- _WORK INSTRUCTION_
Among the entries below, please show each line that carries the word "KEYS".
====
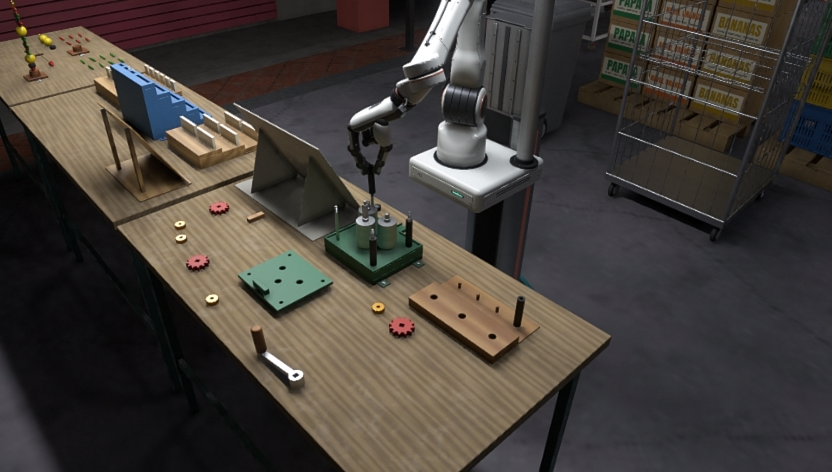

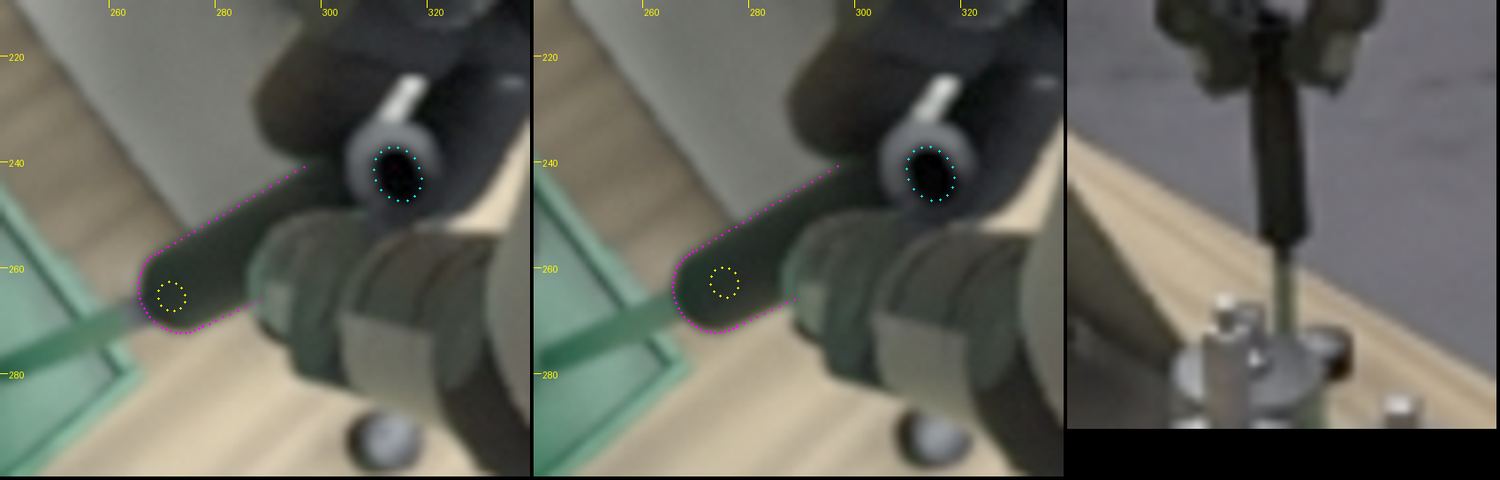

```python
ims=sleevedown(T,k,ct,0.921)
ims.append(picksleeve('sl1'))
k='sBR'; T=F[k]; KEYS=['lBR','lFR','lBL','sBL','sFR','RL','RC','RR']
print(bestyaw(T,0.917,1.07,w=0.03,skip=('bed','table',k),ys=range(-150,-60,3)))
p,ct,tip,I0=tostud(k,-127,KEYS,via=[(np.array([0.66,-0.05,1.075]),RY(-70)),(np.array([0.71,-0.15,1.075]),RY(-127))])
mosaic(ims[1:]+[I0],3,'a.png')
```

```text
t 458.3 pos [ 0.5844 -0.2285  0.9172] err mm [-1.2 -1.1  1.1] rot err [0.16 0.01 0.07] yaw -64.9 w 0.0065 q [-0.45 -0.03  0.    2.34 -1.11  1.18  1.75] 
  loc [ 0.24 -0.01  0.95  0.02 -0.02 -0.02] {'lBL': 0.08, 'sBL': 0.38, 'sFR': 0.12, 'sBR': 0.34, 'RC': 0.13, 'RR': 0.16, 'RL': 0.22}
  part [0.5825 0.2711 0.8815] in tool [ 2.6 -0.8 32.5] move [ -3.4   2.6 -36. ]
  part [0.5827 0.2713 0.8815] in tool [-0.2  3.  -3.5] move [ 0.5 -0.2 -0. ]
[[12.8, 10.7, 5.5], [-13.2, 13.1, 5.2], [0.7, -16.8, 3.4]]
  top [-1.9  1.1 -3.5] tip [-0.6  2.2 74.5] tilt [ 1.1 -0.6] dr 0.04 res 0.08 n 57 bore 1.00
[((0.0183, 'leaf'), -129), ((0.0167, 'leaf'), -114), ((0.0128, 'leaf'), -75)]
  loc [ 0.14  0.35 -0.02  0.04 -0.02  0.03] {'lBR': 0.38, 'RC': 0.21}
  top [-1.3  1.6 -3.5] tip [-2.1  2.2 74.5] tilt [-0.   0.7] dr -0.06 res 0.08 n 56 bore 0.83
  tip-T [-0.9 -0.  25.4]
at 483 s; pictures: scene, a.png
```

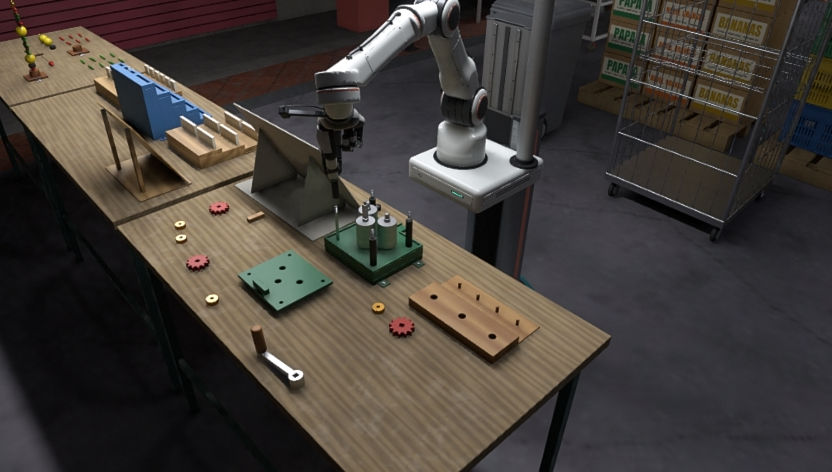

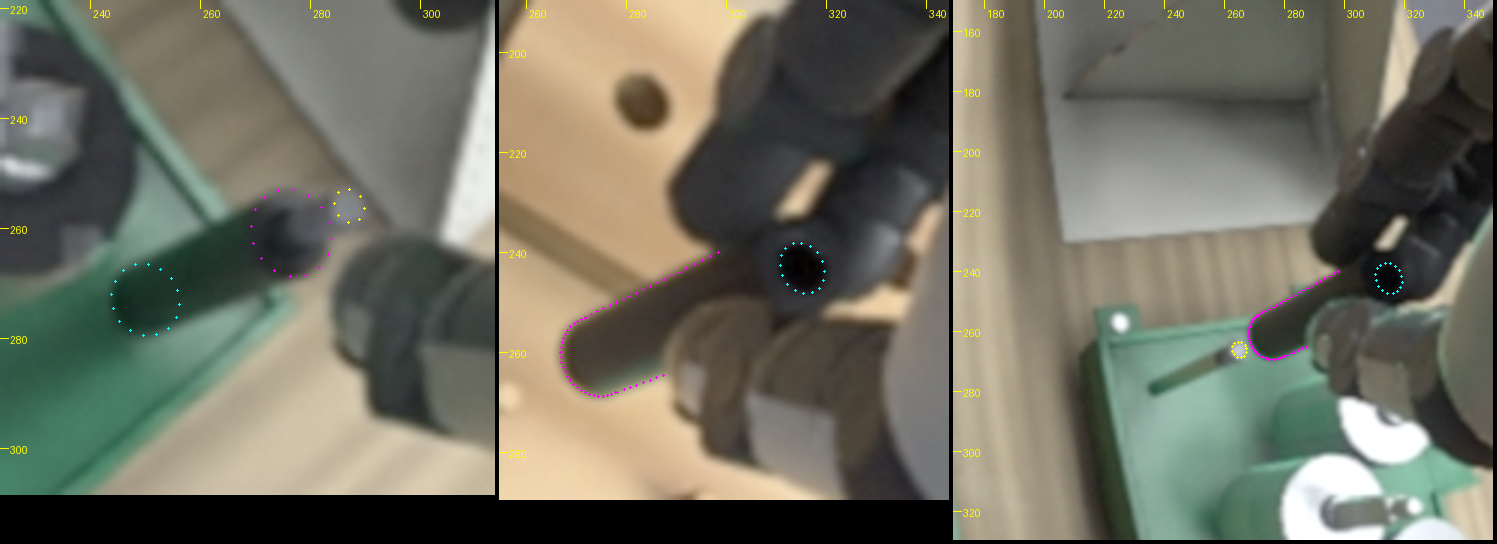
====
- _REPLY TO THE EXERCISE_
k='sBR'; T=F[k]; KEYS=['lBR','lFR','lBL','sBL','sFR','RL','RC','RR']
p,ct,tip,I0=tostud(k,-127,KEYS,via=[(np.array([0.66,-0.05,1.075]),RY(-70)),(np.array([0.71,-0.15,1.075]),RY(-127))])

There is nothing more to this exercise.